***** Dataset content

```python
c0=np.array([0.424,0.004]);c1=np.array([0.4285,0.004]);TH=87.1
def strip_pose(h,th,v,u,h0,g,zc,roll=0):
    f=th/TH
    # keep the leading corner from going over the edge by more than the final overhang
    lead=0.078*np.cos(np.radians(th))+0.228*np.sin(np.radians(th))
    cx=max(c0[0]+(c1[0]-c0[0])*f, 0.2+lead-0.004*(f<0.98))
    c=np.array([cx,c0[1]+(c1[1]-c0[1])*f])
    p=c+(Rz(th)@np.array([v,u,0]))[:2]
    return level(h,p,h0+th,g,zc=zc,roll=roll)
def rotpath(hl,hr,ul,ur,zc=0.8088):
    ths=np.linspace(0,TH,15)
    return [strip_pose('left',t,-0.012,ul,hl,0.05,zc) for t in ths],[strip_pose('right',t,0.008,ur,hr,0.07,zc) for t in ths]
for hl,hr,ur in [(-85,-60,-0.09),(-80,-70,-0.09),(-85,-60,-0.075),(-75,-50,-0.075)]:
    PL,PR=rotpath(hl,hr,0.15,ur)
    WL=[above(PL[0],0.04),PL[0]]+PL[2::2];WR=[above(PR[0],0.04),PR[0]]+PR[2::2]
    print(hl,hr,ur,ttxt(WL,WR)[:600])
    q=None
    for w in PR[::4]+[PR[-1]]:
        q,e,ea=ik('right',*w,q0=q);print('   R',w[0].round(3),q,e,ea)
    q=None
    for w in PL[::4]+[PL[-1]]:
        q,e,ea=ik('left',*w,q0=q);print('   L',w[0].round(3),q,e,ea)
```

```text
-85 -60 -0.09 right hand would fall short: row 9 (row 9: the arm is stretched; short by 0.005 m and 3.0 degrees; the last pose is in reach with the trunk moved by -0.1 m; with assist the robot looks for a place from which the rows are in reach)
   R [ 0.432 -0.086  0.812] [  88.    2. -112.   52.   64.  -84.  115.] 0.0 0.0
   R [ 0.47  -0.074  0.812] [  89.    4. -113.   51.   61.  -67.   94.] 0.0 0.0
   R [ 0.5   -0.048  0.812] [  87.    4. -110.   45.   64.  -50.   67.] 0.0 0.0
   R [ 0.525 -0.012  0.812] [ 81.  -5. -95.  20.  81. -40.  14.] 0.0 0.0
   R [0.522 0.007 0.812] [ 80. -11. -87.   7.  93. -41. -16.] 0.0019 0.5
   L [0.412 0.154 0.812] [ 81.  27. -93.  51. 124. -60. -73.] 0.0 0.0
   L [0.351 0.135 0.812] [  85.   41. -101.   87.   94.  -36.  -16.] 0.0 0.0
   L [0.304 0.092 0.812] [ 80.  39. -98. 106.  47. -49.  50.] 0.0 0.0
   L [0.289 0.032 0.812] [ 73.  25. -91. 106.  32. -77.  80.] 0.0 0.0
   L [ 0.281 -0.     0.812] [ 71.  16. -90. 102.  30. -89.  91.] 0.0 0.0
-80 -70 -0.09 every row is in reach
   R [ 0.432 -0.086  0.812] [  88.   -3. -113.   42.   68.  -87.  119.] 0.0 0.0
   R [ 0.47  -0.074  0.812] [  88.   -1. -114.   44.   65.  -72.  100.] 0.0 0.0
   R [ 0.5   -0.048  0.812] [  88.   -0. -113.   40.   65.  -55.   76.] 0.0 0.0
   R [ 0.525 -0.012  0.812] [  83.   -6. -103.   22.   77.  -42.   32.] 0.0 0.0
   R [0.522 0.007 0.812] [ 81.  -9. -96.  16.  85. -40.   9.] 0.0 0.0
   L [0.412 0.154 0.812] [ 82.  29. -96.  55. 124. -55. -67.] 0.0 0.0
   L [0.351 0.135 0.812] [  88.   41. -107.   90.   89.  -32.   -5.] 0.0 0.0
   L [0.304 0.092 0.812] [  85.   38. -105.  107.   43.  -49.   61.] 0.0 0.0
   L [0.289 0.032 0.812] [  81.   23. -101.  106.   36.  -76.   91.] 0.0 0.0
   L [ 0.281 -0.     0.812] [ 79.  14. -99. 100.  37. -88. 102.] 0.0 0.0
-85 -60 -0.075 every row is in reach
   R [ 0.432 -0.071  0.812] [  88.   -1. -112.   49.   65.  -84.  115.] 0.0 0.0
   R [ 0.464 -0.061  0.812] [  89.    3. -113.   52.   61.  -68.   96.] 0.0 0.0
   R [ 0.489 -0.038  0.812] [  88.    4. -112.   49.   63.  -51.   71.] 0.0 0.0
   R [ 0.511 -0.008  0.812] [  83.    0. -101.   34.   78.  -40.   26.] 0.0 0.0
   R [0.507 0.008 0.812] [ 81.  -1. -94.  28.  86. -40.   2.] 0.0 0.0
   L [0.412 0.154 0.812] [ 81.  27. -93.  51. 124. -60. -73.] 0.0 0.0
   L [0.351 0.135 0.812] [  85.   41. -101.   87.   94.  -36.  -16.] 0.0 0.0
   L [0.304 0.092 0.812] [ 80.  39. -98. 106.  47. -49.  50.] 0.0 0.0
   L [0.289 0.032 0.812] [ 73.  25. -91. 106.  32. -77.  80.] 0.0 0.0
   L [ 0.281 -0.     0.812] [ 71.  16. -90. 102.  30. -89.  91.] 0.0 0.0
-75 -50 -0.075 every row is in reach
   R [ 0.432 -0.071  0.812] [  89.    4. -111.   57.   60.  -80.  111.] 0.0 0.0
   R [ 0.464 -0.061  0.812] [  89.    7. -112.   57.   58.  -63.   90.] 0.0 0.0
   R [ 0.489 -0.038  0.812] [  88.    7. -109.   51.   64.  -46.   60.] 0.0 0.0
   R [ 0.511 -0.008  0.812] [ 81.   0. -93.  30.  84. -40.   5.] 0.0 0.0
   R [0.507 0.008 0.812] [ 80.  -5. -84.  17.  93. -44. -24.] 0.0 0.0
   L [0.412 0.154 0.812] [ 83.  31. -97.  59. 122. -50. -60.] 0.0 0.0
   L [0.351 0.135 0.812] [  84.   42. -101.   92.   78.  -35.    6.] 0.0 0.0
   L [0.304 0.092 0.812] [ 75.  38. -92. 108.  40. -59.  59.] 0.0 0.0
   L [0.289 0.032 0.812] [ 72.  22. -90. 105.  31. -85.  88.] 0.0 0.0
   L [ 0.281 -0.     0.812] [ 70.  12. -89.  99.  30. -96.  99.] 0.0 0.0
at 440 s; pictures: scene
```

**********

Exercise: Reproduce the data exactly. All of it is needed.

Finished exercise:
```python
c0=np.array([0.424,0.004]);c1=np.array([0.4285,0.004]);TH=87.1
def strip_pose(h,th,v,u,h0,g,zc,roll=0):
    f=th/TH
    # keep the leading corner from going over the edge by more than the final overhang
    lead=0.078*np.cos(np.radians(th))+0.228*np.sin(np.radians(th))
    cx=max(c0[0]+(c1[0]-c0[0])*f, 0.2+lead-0.004*(f<0.98))
    c=np.array([cx,c0[1]+(c1[1]-c0[1])*f])
    p=c+(Rz(th)@np.array([v,u,0]))[:2]
    return level(h,p,h0+th,g,zc=zc,roll=roll)
def rotpath(hl,hr,ul,ur,zc=0.8088):
    ths=np.linspace(0,TH,15)
    return [strip_pose('left',t,-0.012,ul,hl,0.05,zc) for t in ths],[strip_pose('right',t,0.008,ur,hr,0.07,zc) for t in ths]
for hl,hr,ur in [(-85,-60,-0.09),(-80,-70,-0.09),(-85,-60,-0.075),(-75,-50,-0.075)]:
    PL,PR=rotpath(hl,hr,0.15,ur)
    WL=[above(PL[0],0.04),PL[0]]+PL[2::2];WR=[above(PR[0],0.04),PR[0]]+PR[2::2]
    print(hl,hr,ur,ttxt(WL,WR)[:600])
    q=None
    for w in PR[::4]+[PR[-1]]:
        q,e,ea=ik('right',*w,q0=q);print('   R',w[0].round(3),q,e,ea)
    q=None
    for w in PL[::4]+[PL[-1]]:
        q,e,ea=ik('left',*w,q0=q);print('   L',w[0].round(3),q,e,ea)
```

```text
-85 -60 -0.09 right hand would fall short: row 9 (row 9: the arm is stretched; short by 0.005 m and 3.0 degrees; the last pose is in reach with the trunk moved by -0.1 m; with assist the robot looks for a place from which the rows are in reach)
   R [ 0.432 -0.086  0.812] [  88.    2. -112.   52.   64.  -84.  115.] 0.0 0.0
   R [ 0.47  -0.074  0.812] [  89.    4. -113.   51.   61.  -67.   94.] 0.0 0.0
   R [ 0.5   -0.048  0.812] [  87.    4. -110.   45.   64.  -50.   67.] 0.0 0.0
   R [ 0.525 -0.012  0.812] [ 81.  -5. -95.  20.  81. -40.  14.] 0.0 0.0
   R [0.522 0.007 0.812] [ 80. -11. -87.   7.  93. -41. -16.] 0.0019 0.5
   L [0.412 0.154 0.812] [ 81.  27. -93.  51. 124. -60. -73.] 0.0 0.0
   L [0.351 0.135 0.812] [  85.   41. -101.   87.   94.  -36.  -16.] 0.0 0.0
   L [0.304 0.092 0.812] [ 80.  39. -98. 106.  47. -49.  50.] 0.0 0.0
   L [0.289 0.032 0.812] [ 73.  25. -91. 106.  32. -77.  80.] 0.0 0.0
   L [ 0.281 -0.     0.812] [ 71.  16. -90. 102.  30. -89.  91.] 0.0 0.0
-80 -70 -0.09 every row is in reach
   R [ 0.432 -0.086  0.812] [  88.   -3. -113.   42.   68.  -87.  119.] 0.0 0.0
   R [ 0.47  -0.074  0.812] [  88.   -1. -114.   44.   65.  -72.  100.] 0.0 0.0
   R [ 0.5   -0.048  0.812] [  88.   -0. -113.   40.   65.  -55.   76.] 0.0 0.0
   R [ 0.525 -0.012  0.812] [  83.   -6. -103.   22.   77.  -42.   32.] 0.0 0.0
   R [0.522 0.007 0.812] [ 81.  -9. -96.  16.  85. -40.   9.] 0.0 0.0
   L [0.412 0.154 0.812] [ 82.  29. -96.  55. 124. -55. -67.] 0.0 0.0
   L [0.351 0.135 0.812] [  88.   41. -107.   90.   89.  -32.   -5.] 0.0 0.0
   L [0.304 0.092 0.812] [  85.   38. -105.  107.   43.  -49.   61.] 0.0 0.0
   L [0.289 0.032 0.812] [  81.   23. -101.  106.   36.  -76.   91.] 0.0 0.0
   L [ 0.281 -0.     0.812] [ 79.  14. -99. 100.  37. -88. 102.] 0.0 0.0
-85 -60 -0.075 every row is in reach
   R [ 0.432 -0.071  0.812] [  88.   -1. -112.   49.   65.  -84.  115.] 0.0 0.0
   R [ 0.464 -0.061  0.812] [  89.    3. -113.   52.   61.  -68.   96.] 0.0 0.0
   R [ 0.489 -0.038  0.812] [  88.    4. -112.   49.   63.  -51.   71.] 0.0 0.0
   R [ 0.511 -0.008  0.812] [  83.    0. -101.   34.   78.  -40.   26.] 0.0 0.0
   R [0.507 0.008 0.812] [ 81.  -1. -94.  28.  86. -40.   2.] 0.0 0.0
   L [0.412 0.154 0.812] [ 81.  27. -93.  51. 124. -60. -73.] 0.0 0.0
   L [0.351 0.135 0.812] [  85.   41. -101.   87.   94.  -36.  -16.] 0.0 0.0
   L [0.304 0.092 0.812] [ 80.  39. -98. 106.  47. -49.  50.] 0.0 0.0
   L [0.289 0.032 0.812] [ 73.  25. -91. 106.  32. -77.  80.] 0.0 0.0
   L [ 0.281 -0.     0.812] [ 71.  16. -90. 102.  30. -89.  91.] 0.0 0.0
-75 -50 -0.075 every row is in reach
   R [ 0.432 -0.071  0.812] [  89.    4. -111.   57.   60.  -80.  111.] 0.0 0.0
   R [ 0.464 -0.061  0.812] [  89.    7. -112.   57.   58.  -63.   90.] 0.0 0.0
   R [ 0.489 -0.038  0.812] [  88.    7. -109.   51.   64.  -46.   60.] 0.0 0.0
   R [ 0.511 -0.008  0.812] [ 81.   0. -93.  30.  84. -40.   5.] 0.0 0.0
   R [0.507 0.008 0.812] [ 80.  -5. -84.  17.  93. -44. -24.] 0.0 0.0
   L [0.412 0.154 0.812] [ 83.  31. -97.  59. 122. -50. -60.] 0.0 0.0
   L [0.351 0.135 0.812] [  84.   42. -101.   92.   78.  -35.    6.] 0.0 0.0
   L [0.304 0.092 0.812] [ 75.  38. -92. 108.  40. -59.  59.] 0.0 0.0
   L [0.289 0.032 0.812] [ 72.  22. -90. 105.  31. -85.  88.] 0.0 0.0
   L [ 0.281 -0.     0.812] [ 70.  12. -89.  99.  30. -96.  99.] 0.0 0.0
at 440 s; pictures: scene
```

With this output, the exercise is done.